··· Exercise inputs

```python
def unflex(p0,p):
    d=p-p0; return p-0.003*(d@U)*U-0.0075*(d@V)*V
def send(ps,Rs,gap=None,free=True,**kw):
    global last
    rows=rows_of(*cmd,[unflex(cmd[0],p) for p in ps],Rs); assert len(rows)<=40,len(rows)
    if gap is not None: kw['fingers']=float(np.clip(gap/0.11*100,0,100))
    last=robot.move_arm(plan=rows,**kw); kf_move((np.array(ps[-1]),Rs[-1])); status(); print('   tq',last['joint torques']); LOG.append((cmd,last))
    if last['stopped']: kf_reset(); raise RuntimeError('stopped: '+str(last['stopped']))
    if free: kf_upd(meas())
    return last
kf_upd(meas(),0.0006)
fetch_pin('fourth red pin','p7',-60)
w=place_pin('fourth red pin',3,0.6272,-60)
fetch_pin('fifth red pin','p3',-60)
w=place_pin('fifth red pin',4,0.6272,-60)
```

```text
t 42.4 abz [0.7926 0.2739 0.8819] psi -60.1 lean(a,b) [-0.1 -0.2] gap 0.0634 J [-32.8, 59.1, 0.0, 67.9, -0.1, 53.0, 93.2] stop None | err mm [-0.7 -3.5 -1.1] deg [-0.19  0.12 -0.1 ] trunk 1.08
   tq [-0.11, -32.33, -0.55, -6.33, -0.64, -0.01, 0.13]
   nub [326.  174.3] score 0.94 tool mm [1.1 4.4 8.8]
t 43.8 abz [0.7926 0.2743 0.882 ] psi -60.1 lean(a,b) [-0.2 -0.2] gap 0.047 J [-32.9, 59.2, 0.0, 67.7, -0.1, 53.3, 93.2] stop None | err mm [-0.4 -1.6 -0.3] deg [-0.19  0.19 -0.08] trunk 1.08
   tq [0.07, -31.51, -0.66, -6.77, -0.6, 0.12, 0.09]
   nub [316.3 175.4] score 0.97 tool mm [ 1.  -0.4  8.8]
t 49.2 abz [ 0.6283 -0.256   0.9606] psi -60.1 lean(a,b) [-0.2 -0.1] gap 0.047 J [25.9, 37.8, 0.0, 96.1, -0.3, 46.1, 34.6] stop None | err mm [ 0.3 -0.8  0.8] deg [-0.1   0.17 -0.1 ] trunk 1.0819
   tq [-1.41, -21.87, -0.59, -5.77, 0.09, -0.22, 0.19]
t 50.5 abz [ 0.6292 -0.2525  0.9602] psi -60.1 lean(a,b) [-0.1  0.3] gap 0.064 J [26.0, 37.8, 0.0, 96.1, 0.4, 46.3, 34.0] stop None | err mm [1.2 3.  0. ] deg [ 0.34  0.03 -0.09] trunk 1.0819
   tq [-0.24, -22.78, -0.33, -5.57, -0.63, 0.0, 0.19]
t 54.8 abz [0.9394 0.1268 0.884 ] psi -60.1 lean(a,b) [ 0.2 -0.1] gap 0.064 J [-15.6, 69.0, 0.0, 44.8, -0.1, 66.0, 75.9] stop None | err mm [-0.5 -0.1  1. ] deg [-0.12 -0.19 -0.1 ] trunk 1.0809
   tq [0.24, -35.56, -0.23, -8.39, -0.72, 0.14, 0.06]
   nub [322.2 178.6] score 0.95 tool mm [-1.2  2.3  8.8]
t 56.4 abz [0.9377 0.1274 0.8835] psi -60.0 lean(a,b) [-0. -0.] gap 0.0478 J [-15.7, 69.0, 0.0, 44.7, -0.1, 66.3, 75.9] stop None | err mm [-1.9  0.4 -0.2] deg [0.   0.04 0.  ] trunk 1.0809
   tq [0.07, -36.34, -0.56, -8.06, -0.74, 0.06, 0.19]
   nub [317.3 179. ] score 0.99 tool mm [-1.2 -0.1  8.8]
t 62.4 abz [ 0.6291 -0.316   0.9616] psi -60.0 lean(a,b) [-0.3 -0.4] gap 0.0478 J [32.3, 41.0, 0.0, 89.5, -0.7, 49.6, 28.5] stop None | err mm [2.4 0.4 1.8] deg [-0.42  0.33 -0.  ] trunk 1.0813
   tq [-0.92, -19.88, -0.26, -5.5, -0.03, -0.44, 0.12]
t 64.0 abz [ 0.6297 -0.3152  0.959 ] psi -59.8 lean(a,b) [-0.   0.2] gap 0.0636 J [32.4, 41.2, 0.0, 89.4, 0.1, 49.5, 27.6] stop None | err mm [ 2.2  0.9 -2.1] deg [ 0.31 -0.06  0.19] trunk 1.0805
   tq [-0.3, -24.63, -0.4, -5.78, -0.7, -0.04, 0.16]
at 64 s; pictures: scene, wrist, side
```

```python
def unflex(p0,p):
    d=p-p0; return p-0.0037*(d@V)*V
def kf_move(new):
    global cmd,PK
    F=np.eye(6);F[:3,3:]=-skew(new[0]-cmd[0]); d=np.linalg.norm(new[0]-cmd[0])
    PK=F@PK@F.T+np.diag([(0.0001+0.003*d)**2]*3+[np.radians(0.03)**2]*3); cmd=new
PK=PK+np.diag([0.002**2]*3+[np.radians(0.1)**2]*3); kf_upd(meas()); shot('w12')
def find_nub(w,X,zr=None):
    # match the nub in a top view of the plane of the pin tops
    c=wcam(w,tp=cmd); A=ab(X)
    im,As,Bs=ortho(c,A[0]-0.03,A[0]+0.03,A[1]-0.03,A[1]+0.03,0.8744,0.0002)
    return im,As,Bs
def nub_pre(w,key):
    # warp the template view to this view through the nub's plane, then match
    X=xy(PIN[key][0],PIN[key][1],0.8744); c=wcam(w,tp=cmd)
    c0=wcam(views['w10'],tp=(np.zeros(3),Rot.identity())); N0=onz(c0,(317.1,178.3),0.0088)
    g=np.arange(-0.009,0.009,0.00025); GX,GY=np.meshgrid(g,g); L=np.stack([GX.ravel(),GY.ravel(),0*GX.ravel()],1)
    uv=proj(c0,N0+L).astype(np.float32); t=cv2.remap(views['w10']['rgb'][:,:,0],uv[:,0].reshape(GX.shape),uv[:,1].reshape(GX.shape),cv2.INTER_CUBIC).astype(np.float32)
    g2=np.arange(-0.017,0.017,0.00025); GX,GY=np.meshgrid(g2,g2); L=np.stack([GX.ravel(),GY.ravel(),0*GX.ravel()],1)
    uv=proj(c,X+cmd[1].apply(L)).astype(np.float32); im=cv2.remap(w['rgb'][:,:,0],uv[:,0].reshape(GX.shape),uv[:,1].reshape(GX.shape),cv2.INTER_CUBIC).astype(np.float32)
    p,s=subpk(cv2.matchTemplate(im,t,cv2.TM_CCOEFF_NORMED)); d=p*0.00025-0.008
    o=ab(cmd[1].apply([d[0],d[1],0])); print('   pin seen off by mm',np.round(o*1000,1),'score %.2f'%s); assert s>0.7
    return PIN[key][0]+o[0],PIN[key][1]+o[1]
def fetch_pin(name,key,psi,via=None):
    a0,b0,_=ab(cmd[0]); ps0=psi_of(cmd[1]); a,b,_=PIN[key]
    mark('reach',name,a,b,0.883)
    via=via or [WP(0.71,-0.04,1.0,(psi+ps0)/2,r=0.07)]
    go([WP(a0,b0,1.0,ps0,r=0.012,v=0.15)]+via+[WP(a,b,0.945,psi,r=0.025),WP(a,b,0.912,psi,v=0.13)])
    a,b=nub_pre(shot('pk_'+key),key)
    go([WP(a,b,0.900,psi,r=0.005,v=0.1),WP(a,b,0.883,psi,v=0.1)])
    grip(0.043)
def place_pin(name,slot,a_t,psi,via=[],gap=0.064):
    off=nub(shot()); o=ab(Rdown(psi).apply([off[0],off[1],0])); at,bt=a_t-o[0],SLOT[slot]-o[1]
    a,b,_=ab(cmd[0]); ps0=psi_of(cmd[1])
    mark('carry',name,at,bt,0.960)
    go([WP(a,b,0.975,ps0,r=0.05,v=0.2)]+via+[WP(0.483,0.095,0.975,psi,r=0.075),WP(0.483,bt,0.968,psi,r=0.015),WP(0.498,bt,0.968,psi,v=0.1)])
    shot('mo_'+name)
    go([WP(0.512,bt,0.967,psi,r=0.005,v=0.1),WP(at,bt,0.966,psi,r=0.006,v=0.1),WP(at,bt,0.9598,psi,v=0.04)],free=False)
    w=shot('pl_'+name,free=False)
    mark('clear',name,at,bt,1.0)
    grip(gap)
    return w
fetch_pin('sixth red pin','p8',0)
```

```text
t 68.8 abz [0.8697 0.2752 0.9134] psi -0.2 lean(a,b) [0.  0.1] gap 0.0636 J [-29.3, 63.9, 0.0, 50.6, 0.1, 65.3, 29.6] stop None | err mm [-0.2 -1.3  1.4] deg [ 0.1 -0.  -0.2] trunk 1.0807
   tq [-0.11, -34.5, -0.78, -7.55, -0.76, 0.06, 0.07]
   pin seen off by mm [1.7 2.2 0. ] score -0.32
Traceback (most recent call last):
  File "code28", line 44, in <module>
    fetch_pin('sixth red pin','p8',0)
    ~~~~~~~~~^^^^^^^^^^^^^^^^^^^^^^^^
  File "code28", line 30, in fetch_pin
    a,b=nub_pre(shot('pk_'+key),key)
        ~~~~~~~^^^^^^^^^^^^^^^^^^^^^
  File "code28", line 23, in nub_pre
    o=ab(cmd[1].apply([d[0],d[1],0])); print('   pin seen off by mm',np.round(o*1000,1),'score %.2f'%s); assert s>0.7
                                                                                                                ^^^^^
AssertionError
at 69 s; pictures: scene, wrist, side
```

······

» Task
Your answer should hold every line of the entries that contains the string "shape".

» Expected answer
    uv=proj(c0,N0+L).astype(np.float32); t=cv2.remap(views['w10']['rgb'][:,:,0],uv[:,0].reshape(GX.shape),uv[:,1].reshape(GX.shape),cv2.INTER_CUBIC).astype(np.float32)
    uv=proj(c,X+cmd[1].apply(L)).astype(np.float32); im=cv2.remap(w['rgb'][:,:,0],uv[:,0].reshape(GX.shape),uv[:,1].reshape(GX.shape),cv2.INTER_CUBIC).astype(np.float32)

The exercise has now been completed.